I had successfully procrastinated for two days any action in reference to Tessa. I had allowed work, the internet, and errands to consume my daily life. That is not to say that she had not crossed my mind. It was now Friday I had an hour left before being forced to face a weekend of free time which meant more opportunities to think about – her. I decided to make a to-do list for the weekend and I would fill it with things that would keep me occupied and distracted. Laundry, cleaning, pay bills, go to a movie, and I stared at the paper seeing the obvious implication of the list – loneliness. Laundry meant plenty of time for thinking so I would clean – which what did that mean about me that I would prefer to clean over talking to a lady? Rather pay bills too? Heck – go to a movie – alone – gads what a dope! I crumpled the paper up and was about to throw it away when I thought about “those” people – the cleaning crew. I have a theory that they look through our stuff, not because they are wicked people – but that it provides them a sense of adventure while performing a tedious unthankful job. I got up and shredded the crumpled list.
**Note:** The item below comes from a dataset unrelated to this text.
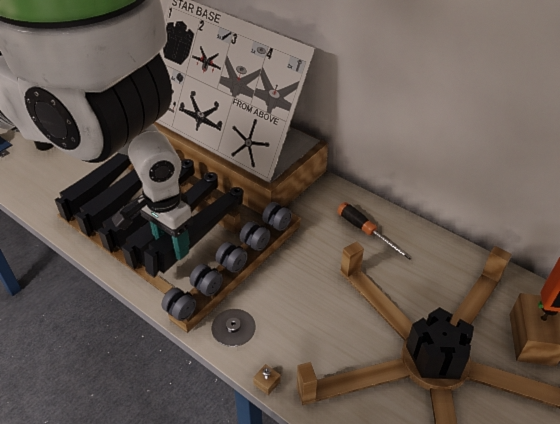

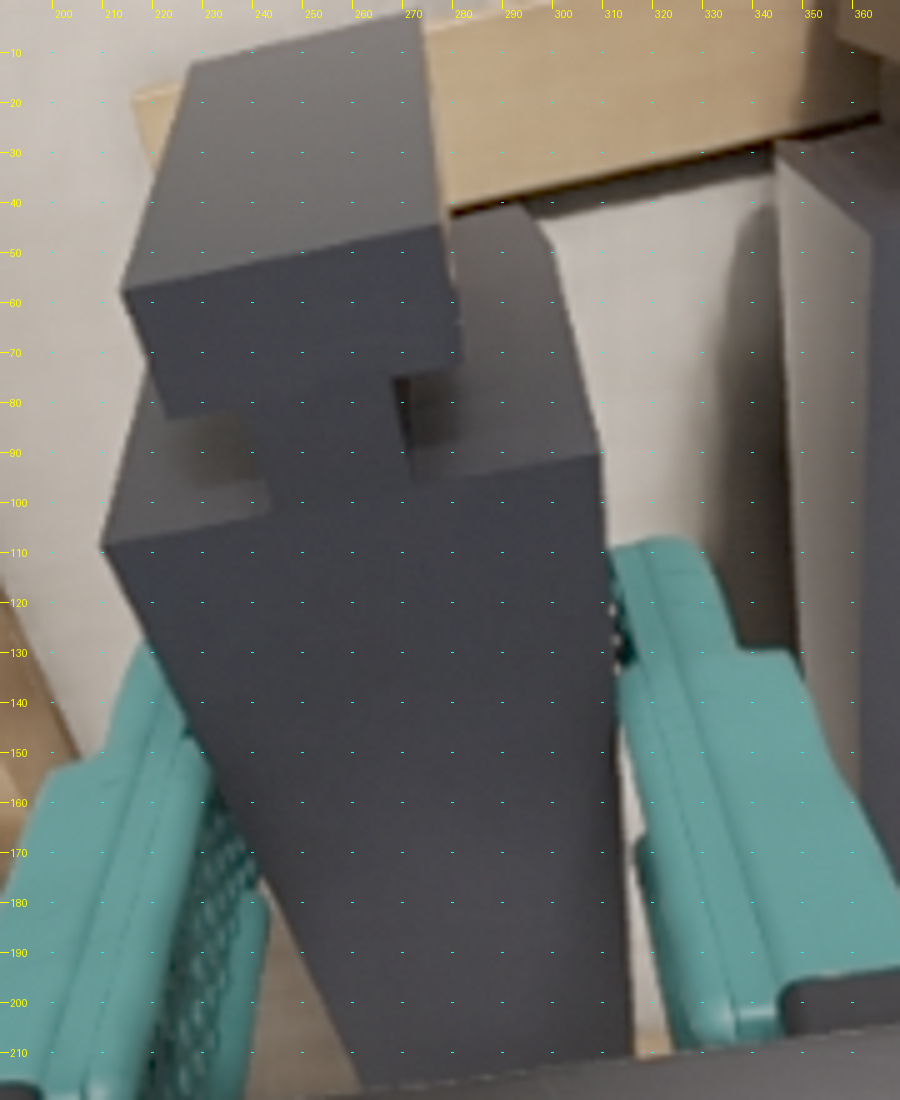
After work I got in the car and headed home. My mind started wandering about what to do. Just go up and ask her if she wants to go to dinner? My pulse jumped and I started sweating at the thought so I turned on the radio and rolled down my window and took a deep breath. A few minutes later I was in my apartment looking through the mail. Five pieces received, four straight into the garbage can – of course the one piece was a bill. [Whatever happened to correspondence? Second thought – who would ever write me?]
That is when it hit me.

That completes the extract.